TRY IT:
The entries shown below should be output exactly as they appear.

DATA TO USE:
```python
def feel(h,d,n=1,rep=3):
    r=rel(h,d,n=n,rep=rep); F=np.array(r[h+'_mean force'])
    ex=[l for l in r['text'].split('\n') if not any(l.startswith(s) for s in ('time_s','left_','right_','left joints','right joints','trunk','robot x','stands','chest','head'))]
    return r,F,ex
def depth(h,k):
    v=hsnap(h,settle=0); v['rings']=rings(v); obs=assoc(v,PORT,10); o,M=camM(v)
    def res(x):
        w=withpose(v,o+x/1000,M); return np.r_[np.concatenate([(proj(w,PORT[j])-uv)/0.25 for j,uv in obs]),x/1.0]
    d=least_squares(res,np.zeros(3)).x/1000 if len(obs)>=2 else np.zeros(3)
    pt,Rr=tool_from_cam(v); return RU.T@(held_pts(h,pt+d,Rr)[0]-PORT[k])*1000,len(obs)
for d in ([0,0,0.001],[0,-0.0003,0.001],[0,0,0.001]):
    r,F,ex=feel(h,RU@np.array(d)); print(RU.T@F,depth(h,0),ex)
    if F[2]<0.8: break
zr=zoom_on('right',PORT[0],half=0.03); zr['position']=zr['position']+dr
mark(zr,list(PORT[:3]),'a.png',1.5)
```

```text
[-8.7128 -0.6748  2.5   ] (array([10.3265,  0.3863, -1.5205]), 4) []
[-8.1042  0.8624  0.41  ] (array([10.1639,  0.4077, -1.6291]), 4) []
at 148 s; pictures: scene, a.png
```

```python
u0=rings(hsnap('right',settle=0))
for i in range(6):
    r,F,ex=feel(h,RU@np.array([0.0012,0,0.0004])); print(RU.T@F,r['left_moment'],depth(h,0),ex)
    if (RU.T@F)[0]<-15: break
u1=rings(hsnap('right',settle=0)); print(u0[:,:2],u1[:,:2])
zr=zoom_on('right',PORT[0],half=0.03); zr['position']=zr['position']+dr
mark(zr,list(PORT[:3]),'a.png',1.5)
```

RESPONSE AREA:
```python
def feel(h,d,n=1,rep=3):
    r=rel(h,d,n=n,rep=rep); F=np.array(r[h+'_mean force'])
    ex=[l for l in r['text'].split('\n') if not any(l.startswith(s) for s in ('time_s','left_','right_','left joints','right joints','trunk','robot x','stands','chest','head'))]
    return r,F,ex
def depth(h,k):
    v=hsnap(h,settle=0); v['rings']=rings(v); obs=assoc(v,PORT,10); o,M=camM(v)
    def res(x):
        w=withpose(v,o+x/1000,M); return np.r_[np.concatenate([(proj(w,PORT[j])-uv)/0.25 for j,uv in obs]),x/1.0]
    d=least_squares(res,np.zeros(3)).x/1000 if len(obs)>=2 else np.zeros(3)
    pt,Rr=tool_from_cam(v); return RU.T@(held_pts(h,pt+d,Rr)[0]-PORT[k])*1000,len(obs)
for d in ([0,0,0.001],[0,-0.0003,0.001],[0,0,0.001]):
    r,F,ex=feel(h,RU@np.array(d)); print(RU.T@F,depth(h,0),ex)
    if F[2]<0.8: break
zr=zoom_on('right',PORT[0],half=0.03); zr['position']=zr['position']+dr
mark(zr,list(PORT[:3]),'a.png',1.5)
```

```text
[-8.7128 -0.6748  2.5   ] (array([10.3265,  0.3863, -1.5205]), 4) []
[-8.1042  0.8624  0.41  ] (array([10.1639,  0.4077, -1.6291]), 4) []
at 148 s; pictures: scene, a.png
```

```python
u0=rings(hsnap('right',settle=0))
for i in range(6):
    r,F,ex=feel(h,RU@np.array([0.0012,0,0.0004])); print(RU.T@F,r['left_moment'],depth(h,0),ex)
    if (RU.T@F)[0]<-15: break
u1=rings(hsnap('right',settle=0)); print(u0[:,:2],u1[:,:2])
zr=zoom_on('right',PORT[0],half=0.03); zr['position']=zr['position']+dr
mark(zr,list(PORT[:3]),'a.png',1.5)
```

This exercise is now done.